En ese sentido, lo que determina grandes decisiones como decretar guerras, ordenar invasiones o avasallar culturalmente a los rivales, es la ponderación entre los costos y ventajas que aquellas decisiones determinen.
Ningún país invade a otro si sus directores y sus dirigentes más preclaros, munidos con la información más certera, no determinen cuál es el interés del país. La decisión política depende del peso de ese interés y no de razones afectivas, coincidencias teóricas o rabietas pasajeras.
Lo mismo vale cuando se trata de emprender negociaciones o participar en procesos electorales. El moralismo nada tiene que ver en la Sala Oval, el Kremlin, la Ciudad Prohibida de Pekín o el número 10 de Downing Street y, aunque pareciera lo contrario, lo determinante en la tensión árabe-israelí, más que la religión es eso, el interés, cuidadosamente ponderado.

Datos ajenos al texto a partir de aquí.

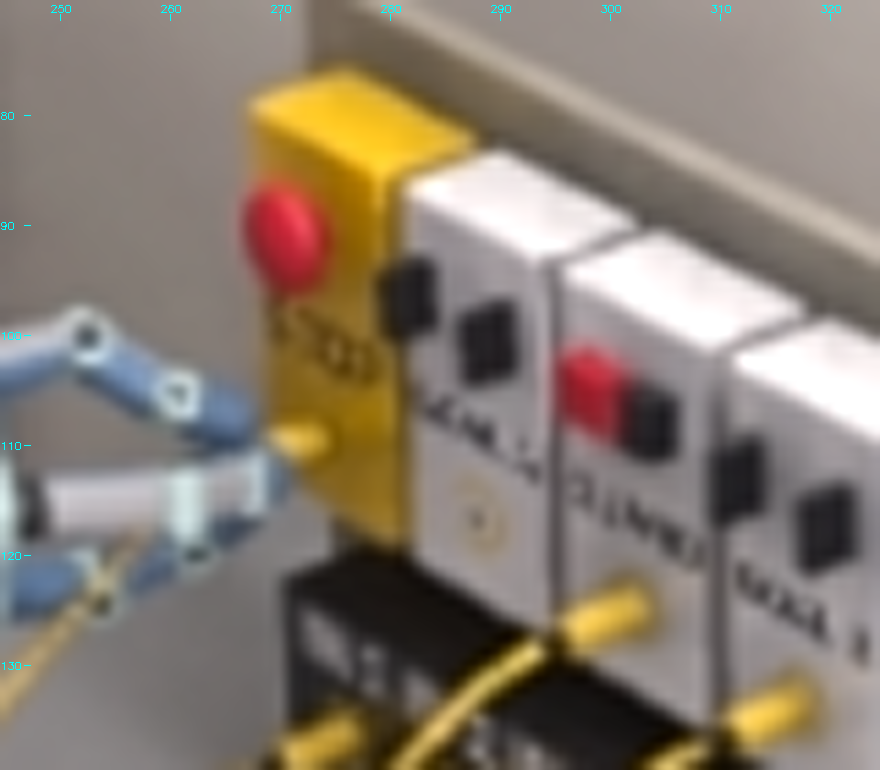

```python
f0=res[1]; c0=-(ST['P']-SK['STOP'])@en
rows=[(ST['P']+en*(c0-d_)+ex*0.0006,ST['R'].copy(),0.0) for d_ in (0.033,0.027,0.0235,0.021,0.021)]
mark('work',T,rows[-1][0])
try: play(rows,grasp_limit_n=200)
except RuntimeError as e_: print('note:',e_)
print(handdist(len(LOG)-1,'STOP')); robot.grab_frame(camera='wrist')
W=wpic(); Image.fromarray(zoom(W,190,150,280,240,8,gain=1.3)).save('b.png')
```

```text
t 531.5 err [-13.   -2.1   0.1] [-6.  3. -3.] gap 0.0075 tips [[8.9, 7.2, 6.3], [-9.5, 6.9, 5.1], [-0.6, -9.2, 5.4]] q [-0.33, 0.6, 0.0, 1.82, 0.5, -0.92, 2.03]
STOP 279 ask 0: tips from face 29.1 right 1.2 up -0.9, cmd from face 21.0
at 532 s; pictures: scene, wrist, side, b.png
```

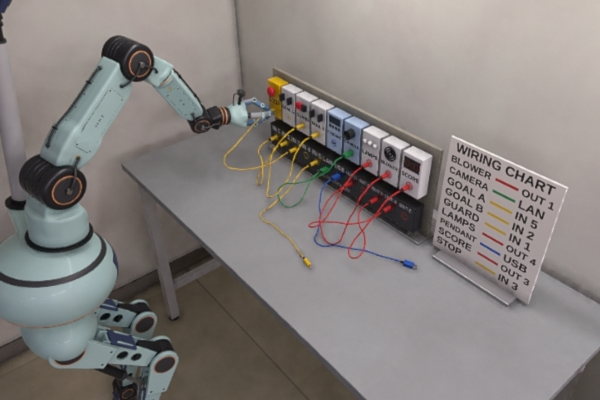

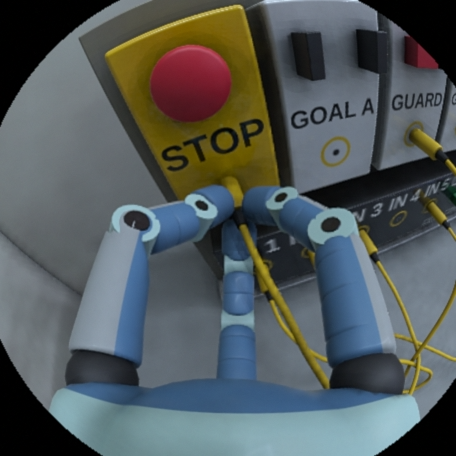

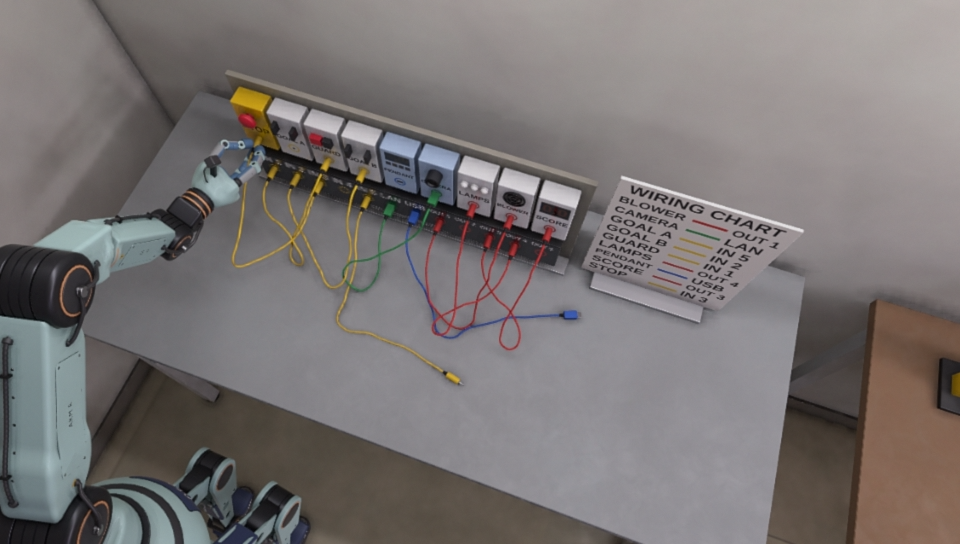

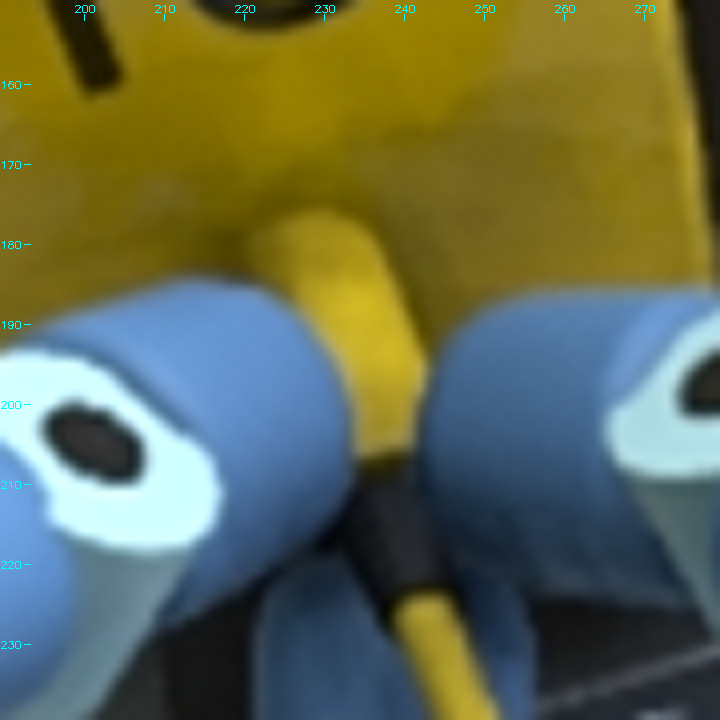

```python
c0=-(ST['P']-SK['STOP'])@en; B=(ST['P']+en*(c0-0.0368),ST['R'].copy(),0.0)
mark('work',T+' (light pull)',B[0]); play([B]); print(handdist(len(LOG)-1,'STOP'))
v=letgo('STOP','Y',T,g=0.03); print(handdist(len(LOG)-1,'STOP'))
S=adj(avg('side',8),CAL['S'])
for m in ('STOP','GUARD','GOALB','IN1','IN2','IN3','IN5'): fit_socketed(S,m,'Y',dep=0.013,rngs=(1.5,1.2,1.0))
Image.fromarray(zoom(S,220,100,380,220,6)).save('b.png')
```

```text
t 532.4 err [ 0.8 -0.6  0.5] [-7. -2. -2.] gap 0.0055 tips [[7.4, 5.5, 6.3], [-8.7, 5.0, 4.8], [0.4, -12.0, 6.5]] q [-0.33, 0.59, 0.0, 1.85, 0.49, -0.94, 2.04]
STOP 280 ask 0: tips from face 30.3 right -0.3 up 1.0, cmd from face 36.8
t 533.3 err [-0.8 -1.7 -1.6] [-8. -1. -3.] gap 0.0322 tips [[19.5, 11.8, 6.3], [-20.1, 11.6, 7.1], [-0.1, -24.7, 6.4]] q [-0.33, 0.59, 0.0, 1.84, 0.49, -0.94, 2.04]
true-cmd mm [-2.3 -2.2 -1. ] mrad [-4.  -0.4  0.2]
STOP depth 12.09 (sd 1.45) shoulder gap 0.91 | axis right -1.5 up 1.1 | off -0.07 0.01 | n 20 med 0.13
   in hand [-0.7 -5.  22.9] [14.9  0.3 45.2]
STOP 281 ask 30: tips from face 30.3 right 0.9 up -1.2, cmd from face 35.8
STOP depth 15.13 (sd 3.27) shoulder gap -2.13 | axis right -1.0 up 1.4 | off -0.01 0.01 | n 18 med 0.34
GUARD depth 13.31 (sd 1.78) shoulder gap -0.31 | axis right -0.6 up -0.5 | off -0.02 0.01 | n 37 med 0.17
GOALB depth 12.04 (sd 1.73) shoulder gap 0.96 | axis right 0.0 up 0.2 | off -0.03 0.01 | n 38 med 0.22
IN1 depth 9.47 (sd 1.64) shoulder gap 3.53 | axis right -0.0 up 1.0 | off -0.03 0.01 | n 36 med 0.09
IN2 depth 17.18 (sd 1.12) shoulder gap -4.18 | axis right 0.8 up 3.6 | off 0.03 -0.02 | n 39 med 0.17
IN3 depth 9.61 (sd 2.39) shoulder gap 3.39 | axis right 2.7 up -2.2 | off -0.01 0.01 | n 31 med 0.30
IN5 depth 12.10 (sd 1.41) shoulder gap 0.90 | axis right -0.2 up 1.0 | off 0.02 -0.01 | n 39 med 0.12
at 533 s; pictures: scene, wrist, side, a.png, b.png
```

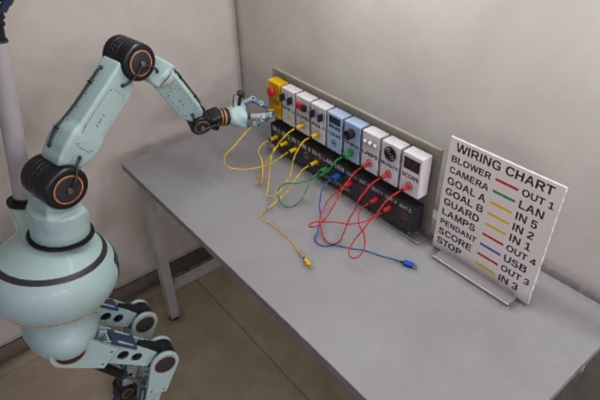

Lo cierto es que en el caso venezolano, la comunidad internacional que respalda a la AN/Guaidó ha fluido suave y racionalmente a la tesis de la negociación para realizar unas elecciones libérrimas, firmemente observadas por el mundo entero. En última instancia sería también el interés del poder que despacha en Miraflores porque, aun perdiendo, es inmensamente mejor salir del mando por la civilizada vía electoral y no en medio de los peñascos de la violencia que amenaza con retrogradarlo todo a las expresiones más primitivas.
La tesis de Huntington define las mutuas recriminaciones entre la América Hispana y la Anglosajona, alrededor de influencias culturales y ejercicios de mecanismos de dominación. No pocos escritores norteamericanos acusan a las oleadas migratorias latinoamericanas, y especialmente mexicana, de minar los principios de la cultura emanada desde sus orígenes por las trece provincias de la unión y enaltecida por los padres conscriptos o fundadores, a fin de debilitar sus resistencias y fortalecer su “mexicanización”, tesis extravagante, en cierto modo, que refleja los disensos alrededor del “muro”.
En sentido exactamente contrario nacionalistas bolivarianos, como José Vasconcelos y José Enrique Rodó, enfocaban los conflictos entre el Norte, Centro y Suramérica, como un tema cultural y no como enfrentamientos irreconciliables a la manera del antimperialismo leninista. Por eso Rodó consideraba a España como parte esencial americana. Hispanoamérica seguía estando para él y para muchos pensadores como Efraín Subero y Ángel Rosenblat, profundamente vinculada en lo cultural a la madre patria. Rosenblat recordó: se españoliza el español de América pero también el de España se americaniza.
Y en realidad más fructífero, y menos sumiso en lo ideológico, es aceptar las contradicciones norte-sur como naturales disputas entre lo hispano y lo anglosajón, a la manera de Rodó, que afrontarlas desde trincheras artilladas como parte de la guerra fría conforme a la herencia leninista/stalinista.
Curiosamente, algunos opositores más bien moderados acusan a otros, tan moderados como ellos, en posiciones diferentes de depender de los norteamericanos. Me ha hecho reír tal sesgo que tanto nos aleja de la ciencia arte de la Política y del genuino interés, sabiamente ponderado, que es la esencia de las grandes decisiones públicas.
Me escribe Andrés Caldera, su padre ha sido objeto de epítetos que fácilmente podrían calificarse como despreciables. Entiendo que quiere saber mi opinión al respecto. Aprovecho para marcar la diferencia entre moralismo y moral, entre política y antipolítica. Tu padre fue amigo mío -le respondo- y no solo por la ejemplar política de pacificación, sino por su forma de respetar a los adversarios. Se dio a liberar presos políticos sin exigirles condiciones previas que pudieran ser tomadas como humillantes.
De él puedo decirte lo que de Betancourt: ambos terminaron como comenzaron, fieles a su causa y con manos limpias.